Je n’y arrive pas parce que… j’ai honte

Nous nous sommes estimés et évalués en fonction de l’autre », et nous nous sommes accordés une valeur précise : je mérite ceci mais ne suis pas digne de cela. « Souvent, recevoir bouleverse l’image que l’on a de soi. Tant que le geste de l’autre s’inscrit dans un cadre social et conventionnel, comme à Noël ou lors d’un anniversaire, son caractère légitime ne perturbe pas cette représentation de soi-même. Mais lorsque l’on reçoit plus que ce que l’on attendait, ou lors de circonstances inattendues, ce don de l’autre vient troubler ce que l’on croyait être. » Changer cette vision de nous-mêmes reviendrait à remettre en cause nombre de nos certitudes. Pourtant, accueillir l’estime de l’autre permet de conforter la nôtre.

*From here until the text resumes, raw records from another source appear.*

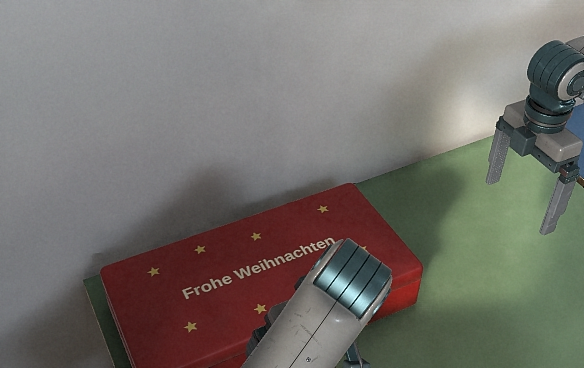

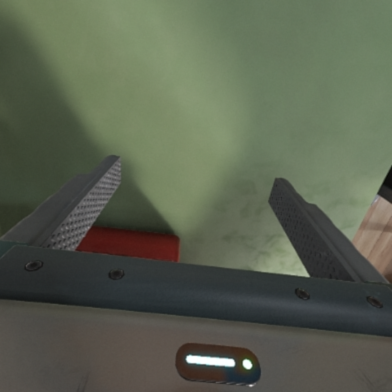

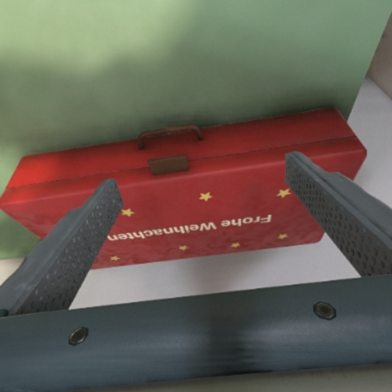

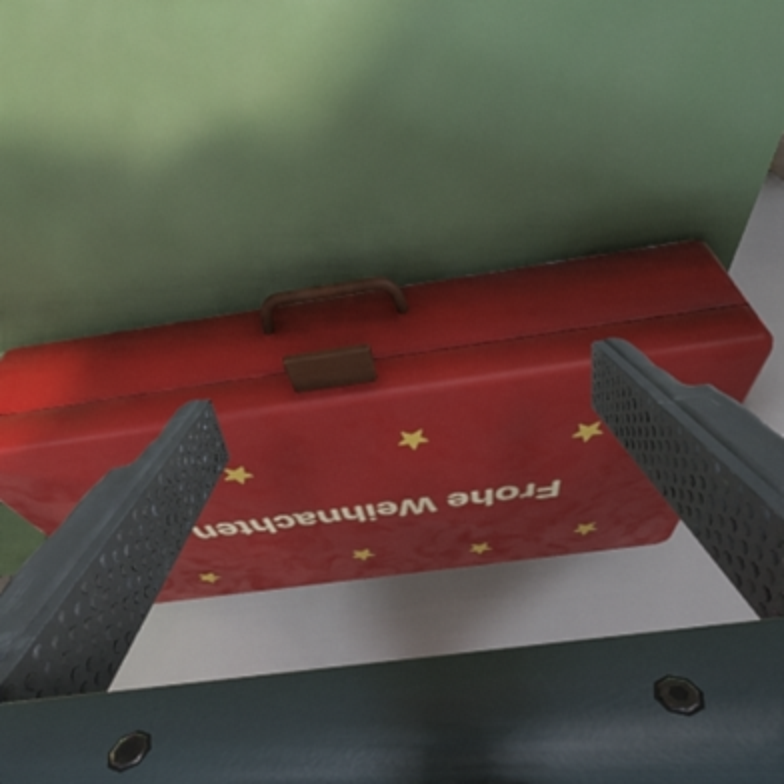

Une piste de changement : « Il est inutile et même néfaste de chercher à se débarrasser de ce que l’on ressent, quand bien même il s’agirait de honte » . Au contraire, il faudrait en profiter pour exprimer son ressenti, quitte à formuler son embarras : «Je ne m’y attendais pas», «Je ne pensais pas mériter tant d’attentions». « C’est en partageant avec l’autre ce qui se passe réellement en soi que l’on donnera de la valeur à l’échange. »

(1)Auteur de « Gestalt-thérapie : la construction du soi », L’Harmattan (2000)

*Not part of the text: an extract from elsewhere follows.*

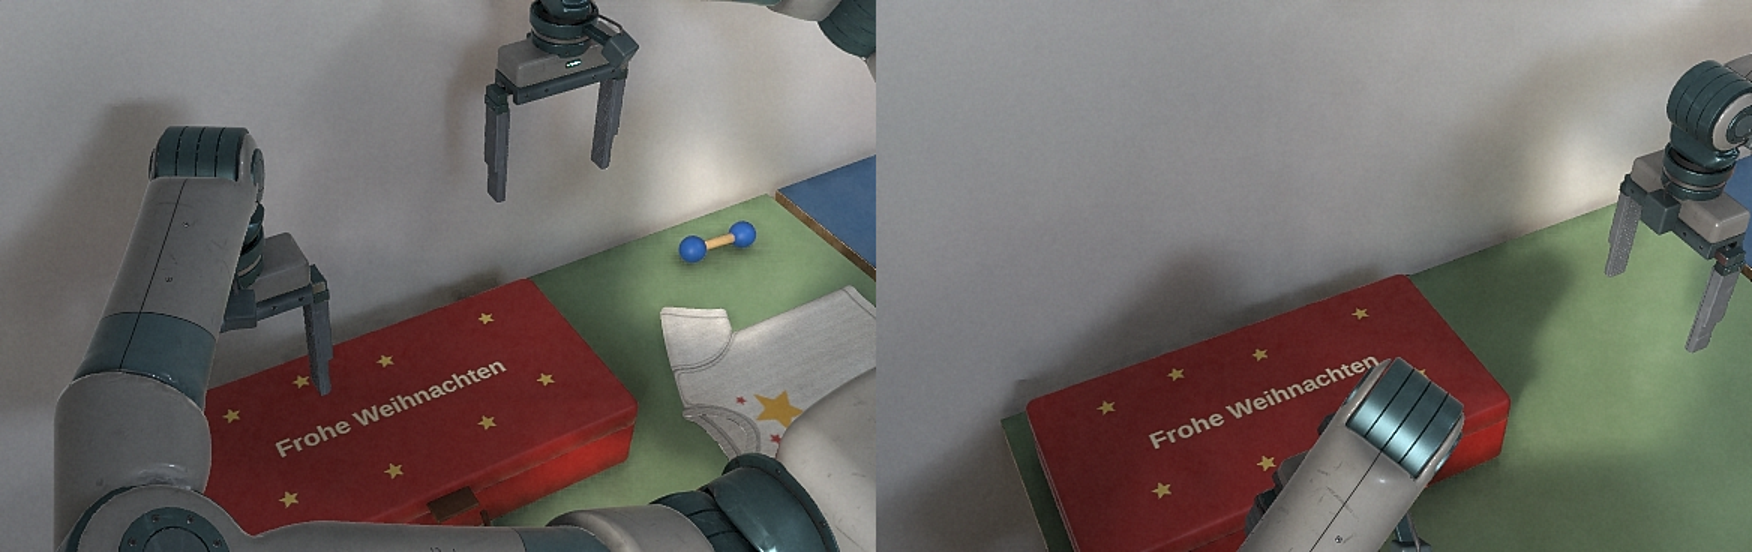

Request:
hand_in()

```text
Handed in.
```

Je n’y arrive pas parce que… Je me sens redevable



« L’étymologie du mot merci nous en dit long sur ce sentiment inconfortable de contracter une dette. Merces en latin veut dire… salaire ! » On comprend mieux pourquoi recevoir nous déséquilibre à ce point. « Dès lors, nous cherchons instinctivement à rééquilibrer ce qui n’est plus stable. Pour nous débarrasser du fardeau que représente le don, nous estimons devoir à l’autre un contre-don. » Nous croyons qu’un merci ne suffit pas pour payer ce fameux salaire, « comme si nous confondions le remerciement avec la soumission, le don avec la domination. » Au cœur de cette difficulté, une « dynamique de pouvoir » à laquelle beaucoup d’entre nous font appel pour valoriser leur identité et préserver leur territoire. Pourtant, dire merci du fond du cœur rééquilibre instantanément la position de chacun.

Une piste de changement : « Ceux qui ne savent pas dire merci ont la même difficulté à être remercié. Pour que le partage devienne serein, commençons par accueillir la gratitude dont l’autre fait souvent preuve à notre égard. Plutôt que de s’excuser par des : «De rien !» ou «C’est naturel !» aux remerciements qu’on nous fait, pourquoi ne pas remercier à son tour ou dire pourquoi cela nous a fait plaisir ? » Cela permettra de réaliser que la réciprocité est source d’équilibre dans la relation.

(1)Auteur de Arriver à le dire… même quand c’est difficile InterEditions (2004)


Je n’y arrive pas parce que… Je ne suis jamais comblé

« Nous ne pouvons faire preuve de gratitude que lorsque nous avons été nourris dans l’enfance de façon satisfaisante, estime la psychanalyste Nelly Jolivet (1). Que la défaillance de nos parents ait été réelle ou fantasmée, si nous avons l’impression de ne pas avoir reçu notre dû, alors un manque subsiste en nous que l’autre, malgré ce qu’il nous donne, ne peut pas combler. » .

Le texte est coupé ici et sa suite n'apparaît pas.